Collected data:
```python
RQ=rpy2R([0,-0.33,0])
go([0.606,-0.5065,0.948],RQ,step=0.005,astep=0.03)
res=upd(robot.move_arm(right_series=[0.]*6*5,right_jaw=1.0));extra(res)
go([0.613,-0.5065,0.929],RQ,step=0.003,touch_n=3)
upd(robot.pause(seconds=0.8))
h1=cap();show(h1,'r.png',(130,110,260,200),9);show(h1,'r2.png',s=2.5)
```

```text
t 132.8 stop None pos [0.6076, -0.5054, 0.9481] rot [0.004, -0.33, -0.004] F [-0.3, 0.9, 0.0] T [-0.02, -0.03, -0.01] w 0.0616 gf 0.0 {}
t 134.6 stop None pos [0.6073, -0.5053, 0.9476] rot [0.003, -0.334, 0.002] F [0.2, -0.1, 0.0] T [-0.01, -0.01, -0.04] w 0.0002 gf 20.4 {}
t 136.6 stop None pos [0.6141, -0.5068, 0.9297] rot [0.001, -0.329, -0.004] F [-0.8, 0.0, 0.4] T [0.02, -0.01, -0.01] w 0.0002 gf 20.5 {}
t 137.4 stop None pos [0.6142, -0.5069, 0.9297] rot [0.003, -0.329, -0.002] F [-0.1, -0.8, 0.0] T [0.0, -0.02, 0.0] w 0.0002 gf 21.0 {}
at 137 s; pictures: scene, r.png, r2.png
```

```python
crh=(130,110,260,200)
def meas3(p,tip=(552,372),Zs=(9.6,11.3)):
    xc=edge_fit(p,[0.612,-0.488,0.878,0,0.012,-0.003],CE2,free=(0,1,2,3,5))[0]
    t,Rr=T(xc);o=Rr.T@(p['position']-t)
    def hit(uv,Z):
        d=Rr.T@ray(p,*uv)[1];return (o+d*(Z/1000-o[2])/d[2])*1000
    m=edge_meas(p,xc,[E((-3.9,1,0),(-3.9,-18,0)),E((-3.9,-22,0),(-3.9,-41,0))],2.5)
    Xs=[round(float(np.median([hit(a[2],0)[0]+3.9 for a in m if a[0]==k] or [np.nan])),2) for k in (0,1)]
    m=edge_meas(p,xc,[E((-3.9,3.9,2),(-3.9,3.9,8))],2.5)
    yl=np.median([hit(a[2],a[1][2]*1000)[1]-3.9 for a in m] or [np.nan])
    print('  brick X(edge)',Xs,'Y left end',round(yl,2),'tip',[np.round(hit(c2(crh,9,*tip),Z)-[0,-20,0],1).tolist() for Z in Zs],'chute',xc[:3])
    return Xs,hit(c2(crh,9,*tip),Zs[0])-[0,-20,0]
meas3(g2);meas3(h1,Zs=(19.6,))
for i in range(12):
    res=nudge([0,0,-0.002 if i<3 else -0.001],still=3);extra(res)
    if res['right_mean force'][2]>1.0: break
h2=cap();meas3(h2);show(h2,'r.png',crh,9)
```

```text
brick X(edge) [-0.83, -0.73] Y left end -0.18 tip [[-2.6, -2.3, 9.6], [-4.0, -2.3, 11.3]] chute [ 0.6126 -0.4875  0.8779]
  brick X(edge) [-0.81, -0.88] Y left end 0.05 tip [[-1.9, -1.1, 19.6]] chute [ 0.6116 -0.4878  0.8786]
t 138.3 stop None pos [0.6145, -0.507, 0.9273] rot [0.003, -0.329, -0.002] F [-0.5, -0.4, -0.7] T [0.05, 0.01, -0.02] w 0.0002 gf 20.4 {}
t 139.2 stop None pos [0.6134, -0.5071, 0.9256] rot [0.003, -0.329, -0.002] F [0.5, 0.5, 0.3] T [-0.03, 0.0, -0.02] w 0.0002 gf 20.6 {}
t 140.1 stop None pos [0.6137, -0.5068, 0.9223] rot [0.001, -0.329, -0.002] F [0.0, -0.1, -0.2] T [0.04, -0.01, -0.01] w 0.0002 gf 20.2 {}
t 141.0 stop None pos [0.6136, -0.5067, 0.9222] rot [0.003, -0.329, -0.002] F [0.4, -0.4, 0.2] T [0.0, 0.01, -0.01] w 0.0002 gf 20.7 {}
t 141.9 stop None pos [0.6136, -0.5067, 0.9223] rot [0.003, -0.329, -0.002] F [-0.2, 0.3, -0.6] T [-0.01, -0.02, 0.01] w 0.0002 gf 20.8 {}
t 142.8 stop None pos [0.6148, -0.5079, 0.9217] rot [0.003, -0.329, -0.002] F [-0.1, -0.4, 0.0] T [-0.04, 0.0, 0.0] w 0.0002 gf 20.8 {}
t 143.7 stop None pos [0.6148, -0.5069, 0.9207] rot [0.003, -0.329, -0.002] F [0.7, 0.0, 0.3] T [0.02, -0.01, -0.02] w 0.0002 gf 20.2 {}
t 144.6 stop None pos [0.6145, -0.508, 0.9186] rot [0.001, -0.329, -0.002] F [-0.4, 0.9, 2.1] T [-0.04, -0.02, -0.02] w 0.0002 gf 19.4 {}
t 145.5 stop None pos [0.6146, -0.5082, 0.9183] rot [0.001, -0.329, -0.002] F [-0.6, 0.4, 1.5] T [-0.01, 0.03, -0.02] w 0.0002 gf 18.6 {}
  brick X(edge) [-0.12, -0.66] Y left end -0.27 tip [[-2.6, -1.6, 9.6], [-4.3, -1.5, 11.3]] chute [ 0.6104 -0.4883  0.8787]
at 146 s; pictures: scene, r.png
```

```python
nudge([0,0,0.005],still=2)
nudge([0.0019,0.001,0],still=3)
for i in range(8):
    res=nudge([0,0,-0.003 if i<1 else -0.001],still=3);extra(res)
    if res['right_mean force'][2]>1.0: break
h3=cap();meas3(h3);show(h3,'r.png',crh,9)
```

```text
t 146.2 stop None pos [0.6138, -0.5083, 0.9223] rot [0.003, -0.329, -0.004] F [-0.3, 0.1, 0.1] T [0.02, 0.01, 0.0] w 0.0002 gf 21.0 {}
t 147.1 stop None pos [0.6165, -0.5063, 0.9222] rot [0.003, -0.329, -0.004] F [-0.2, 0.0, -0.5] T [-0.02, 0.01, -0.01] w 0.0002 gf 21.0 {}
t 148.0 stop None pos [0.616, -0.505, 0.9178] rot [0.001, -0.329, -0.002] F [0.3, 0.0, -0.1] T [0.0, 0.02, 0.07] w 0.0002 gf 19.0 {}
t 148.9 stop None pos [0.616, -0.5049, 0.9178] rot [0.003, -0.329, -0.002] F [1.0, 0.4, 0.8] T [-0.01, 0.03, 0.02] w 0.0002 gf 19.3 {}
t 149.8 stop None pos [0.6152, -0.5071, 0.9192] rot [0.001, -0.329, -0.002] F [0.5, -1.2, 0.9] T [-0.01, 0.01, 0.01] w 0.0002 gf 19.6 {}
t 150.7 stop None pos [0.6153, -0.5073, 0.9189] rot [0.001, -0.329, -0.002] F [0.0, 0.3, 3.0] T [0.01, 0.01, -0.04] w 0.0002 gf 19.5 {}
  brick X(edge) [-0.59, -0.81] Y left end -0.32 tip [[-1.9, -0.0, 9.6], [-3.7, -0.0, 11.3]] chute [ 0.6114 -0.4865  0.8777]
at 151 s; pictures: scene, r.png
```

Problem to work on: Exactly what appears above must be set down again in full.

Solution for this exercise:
```python
RQ=rpy2R([0,-0.33,0])
go([0.606,-0.5065,0.948],RQ,step=0.005,astep=0.03)
res=upd(robot.move_arm(right_series=[0.]*6*5,right_jaw=1.0));extra(res)
go([0.613,-0.5065,0.929],RQ,step=0.003,touch_n=3)
upd(robot.pause(seconds=0.8))
h1=cap();show(h1,'r.png',(130,110,260,200),9);show(h1,'r2.png',s=2.5)
```

```text
t 132.8 stop None pos [0.6076, -0.5054, 0.9481] rot [0.004, -0.33, -0.004] F [-0.3, 0.9, 0.0] T [-0.02, -0.03, -0.01] w 0.0616 gf 0.0 {}
t 134.6 stop None pos [0.6073, -0.5053, 0.9476] rot [0.003, -0.334, 0.002] F [0.2, -0.1, 0.0] T [-0.01, -0.01, -0.04] w 0.0002 gf 20.4 {}
t 136.6 stop None pos [0.6141, -0.5068, 0.9297] rot [0.001, -0.329, -0.004] F [-0.8, 0.0, 0.4] T [0.02, -0.01, -0.01] w 0.0002 gf 20.5 {}
t 137.4 stop None pos [0.6142, -0.5069, 0.9297] rot [0.003, -0.329, -0.002] F [-0.1, -0.8, 0.0] T [0.0, -0.02, 0.0] w 0.0002 gf 21.0 {}
at 137 s; pictures: scene, r.png, r2.png
```

```python
crh=(130,110,260,200)
def meas3(p,tip=(552,372),Zs=(9.6,11.3)):
    xc=edge_fit(p,[0.612,-0.488,0.878,0,0.012,-0.003],CE2,free=(0,1,2,3,5))[0]
    t,Rr=T(xc);o=Rr.T@(p['position']-t)
    def hit(uv,Z):
        d=Rr.T@ray(p,*uv)[1];return (o+d*(Z/1000-o[2])/d[2])*1000
    m=edge_meas(p,xc,[E((-3.9,1,0),(-3.9,-18,0)),E((-3.9,-22,0),(-3.9,-41,0))],2.5)
    Xs=[round(float(np.median([hit(a[2],0)[0]+3.9 for a in m if a[0]==k] or [np.nan])),2) for k in (0,1)]
    m=edge_meas(p,xc,[E((-3.9,3.9,2),(-3.9,3.9,8))],2.5)
    yl=np.median([hit(a[2],a[1][2]*1000)[1]-3.9 for a in m] or [np.nan])
    print('  brick X(edge)',Xs,'Y left end',round(yl,2),'tip',[np.round(hit(c2(crh,9,*tip),Z)-[0,-20,0],1).tolist() for Z in Zs],'chute',xc[:3])
    return Xs,hit(c2(crh,9,*tip),Zs[0])-[0,-20,0]
meas3(g2);meas3(h1,Zs=(19.6,))
for i in range(12):
    res=nudge([0,0,-0.002 if i<3 else -0.001],still=3);extra(res)
    if res['right_mean force'][2]>1.0: break
h2=cap();meas3(h2);show(h2,'r.png',crh,9)
```

```text
brick X(edge) [-0.83, -0.73] Y left end -0.18 tip [[-2.6, -2.3, 9.6], [-4.0, -2.3, 11.3]] chute [ 0.6126 -0.4875  0.8779]
  brick X(edge) [-0.81, -0.88] Y left end 0.05 tip [[-1.9, -1.1, 19.6]] chute [ 0.6116 -0.4878  0.8786]
t 138.3 stop None pos [0.6145, -0.507, 0.9273] rot [0.003, -0.329, -0.002] F [-0.5, -0.4, -0.7] T [0.05, 0.01, -0.02] w 0.0002 gf 20.4 {}
t 139.2 stop None pos [0.6134, -0.5071, 0.9256] rot [0.003, -0.329, -0.002] F [0.5, 0.5, 0.3] T [-0.03, 0.0, -0.02] w 0.0002 gf 20.6 {}
t 140.1 stop None pos [0.6137, -0.5068, 0.9223] rot [0.001, -0.329, -0.002] F [0.0, -0.1, -0.2] T [0.04, -0.01, -0.01] w 0.0002 gf 20.2 {}
t 141.0 stop None pos [0.6136, -0.5067, 0.9222] rot [0.003, -0.329, -0.002] F [0.4, -0.4, 0.2] T [0.0, 0.01, -0.01] w 0.0002 gf 20.7 {}
t 141.9 stop None pos [0.6136, -0.5067, 0.9223] rot [0.003, -0.329, -0.002] F [-0.2, 0.3, -0.6] T [-0.01, -0.02, 0.01] w 0.0002 gf 20.8 {}
t 142.8 stop None pos [0.6148, -0.5079, 0.9217] rot [0.003, -0.329, -0.002] F [-0.1, -0.4, 0.0] T [-0.04, 0.0, 0.0] w 0.0002 gf 20.8 {}
t 143.7 stop None pos [0.6148, -0.5069, 0.9207] rot [0.003, -0.329, -0.002] F [0.7, 0.0, 0.3] T [0.02, -0.01, -0.02] w 0.0002 gf 20.2 {}
t 144.6 stop None pos [0.6145, -0.508, 0.9186] rot [0.001, -0.329, -0.002] F [-0.4, 0.9, 2.1] T [-0.04, -0.02, -0.02] w 0.0002 gf 19.4 {}
t 145.5 stop None pos [0.6146, -0.5082, 0.9183] rot [0.001, -0.329, -0.002] F [-0.6, 0.4, 1.5] T [-0.01, 0.03, -0.02] w 0.0002 gf 18.6 {}
  brick X(edge) [-0.12, -0.66] Y left end -0.27 tip [[-2.6, -1.6, 9.6], [-4.3, -1.5, 11.3]] chute [ 0.6104 -0.4883  0.8787]
at 146 s; pictures: scene, r.png
```

```python
nudge([0,0,0.005],still=2)
nudge([0.0019,0.001,0],still=3)
for i in range(8):
    res=nudge([0,0,-0.003 if i<1 else -0.001],still=3);extra(res)
    if res['right_mean force'][2]>1.0: break
h3=cap();meas3(h3);show(h3,'r.png',crh,9)
```

```text
t 146.2 stop None pos [0.6138, -0.5083, 0.9223] rot [0.003, -0.329, -0.004] F [-0.3, 0.1, 0.1] T [0.02, 0.01, 0.0] w 0.0002 gf 21.0 {}
t 147.1 stop None pos [0.6165, -0.5063, 0.9222] rot [0.003, -0.329, -0.004] F [-0.2, 0.0, -0.5] T [-0.02, 0.01, -0.01] w 0.0002 gf 21.0 {}
t 148.0 stop None pos [0.616, -0.505, 0.9178] rot [0.001, -0.329, -0.002] F [0.3, 0.0, -0.1] T [0.0, 0.02, 0.07] w 0.0002 gf 19.0 {}
t 148.9 stop None pos [0.616, -0.5049, 0.9178] rot [0.003, -0.329, -0.002] F [1.0, 0.4, 0.8] T [-0.01, 0.03, 0.02] w 0.0002 gf 19.3 {}
t 149.8 stop None pos [0.6152, -0.5071, 0.9192] rot [0.001, -0.329, -0.002] F [0.5, -1.2, 0.9] T [-0.01, 0.01, 0.01] w 0.0002 gf 19.6 {}
t 150.7 stop None pos [0.6153, -0.5073, 0.9189] rot [0.001, -0.329, -0.002] F [0.0, 0.3, 3.0] T [0.01, 0.01, -0.04] w 0.0002 gf 19.5 {}
  brick X(edge) [-0.59, -0.81] Y left end -0.32 tip [[-1.9, -0.0, 9.6], [-3.7, -0.0, 11.3]] chute [ 0.6114 -0.4865  0.8777]
at 151 s; pictures: scene, r.png
```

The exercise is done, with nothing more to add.